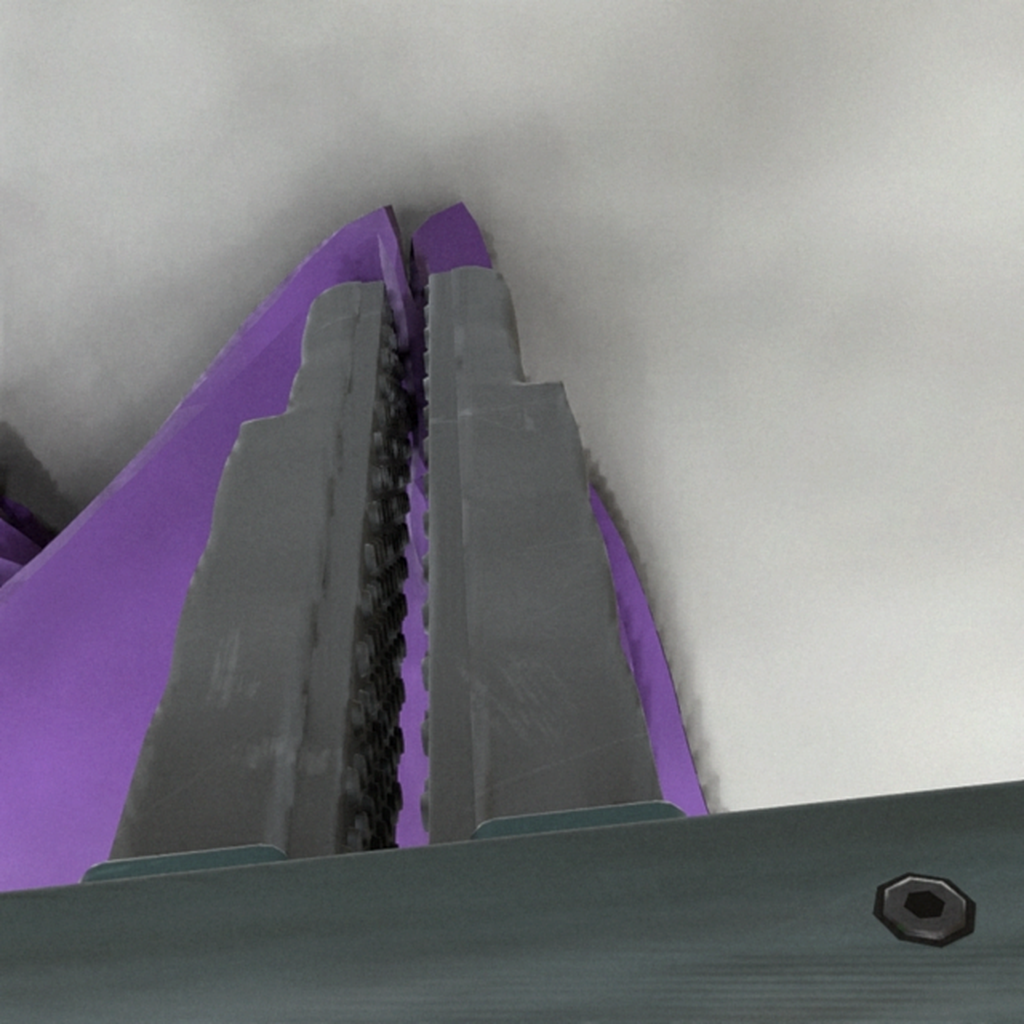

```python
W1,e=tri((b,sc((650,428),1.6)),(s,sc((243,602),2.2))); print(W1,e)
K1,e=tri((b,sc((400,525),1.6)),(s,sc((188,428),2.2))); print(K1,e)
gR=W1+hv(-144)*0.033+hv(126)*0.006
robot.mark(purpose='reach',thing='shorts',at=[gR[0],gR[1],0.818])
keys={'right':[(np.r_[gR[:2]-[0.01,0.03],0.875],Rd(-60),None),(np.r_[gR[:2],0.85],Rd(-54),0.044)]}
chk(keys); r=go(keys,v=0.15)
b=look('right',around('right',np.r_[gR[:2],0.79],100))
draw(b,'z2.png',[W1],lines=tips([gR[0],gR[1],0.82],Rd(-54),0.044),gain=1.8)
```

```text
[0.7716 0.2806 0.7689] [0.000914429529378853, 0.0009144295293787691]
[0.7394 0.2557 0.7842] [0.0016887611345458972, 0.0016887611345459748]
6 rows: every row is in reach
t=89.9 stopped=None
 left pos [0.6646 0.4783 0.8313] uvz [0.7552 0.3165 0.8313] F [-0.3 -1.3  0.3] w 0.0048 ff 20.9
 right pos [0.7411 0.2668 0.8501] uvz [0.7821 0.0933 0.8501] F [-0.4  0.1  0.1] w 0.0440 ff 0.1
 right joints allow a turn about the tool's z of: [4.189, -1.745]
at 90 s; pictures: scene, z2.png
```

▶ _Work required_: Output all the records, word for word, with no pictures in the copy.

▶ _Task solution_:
```python
W1,e=tri((b,sc((650,428),1.6)),(s,sc((243,602),2.2))); print(W1,e)
K1,e=tri((b,sc((400,525),1.6)),(s,sc((188,428),2.2))); print(K1,e)
gR=W1+hv(-144)*0.033+hv(126)*0.006
robot.mark(purpose='reach',thing='shorts',at=[gR[0],gR[1],0.818])
keys={'right':[(np.r_[gR[:2]-[0.01,0.03],0.875],Rd(-60),None),(np.r_[gR[:2],0.85],Rd(-54),0.044)]}
chk(keys); r=go(keys,v=0.15)
b=look('right',around('right',np.r_[gR[:2],0.79],100))
draw(b,'z2.png',[W1],lines=tips([gR[0],gR[1],0.82],Rd(-54),0.044),gain=1.8)
```

```text
[0.7716 0.2806 0.7689] [0.000914429529378853, 0.0009144295293787691]
[0.7394 0.2557 0.7842] [0.0016887611345458972, 0.0016887611345459748]
6 rows: every row is in reach
t=89.9 stopped=None
 left pos [0.6646 0.4783 0.8313] uvz [0.7552 0.3165 0.8313] F [-0.3 -1.3  0.3] w 0.0048 ff 20.9
 right pos [0.7411 0.2668 0.8501] uvz [0.7821 0.0933 0.8501] F [-0.4  0.1  0.1] w 0.0440 ff 0.1
 right joints allow a turn about the tool's z of: [4.189, -1.745]
at 90 s; pictures: scene, z2.png
```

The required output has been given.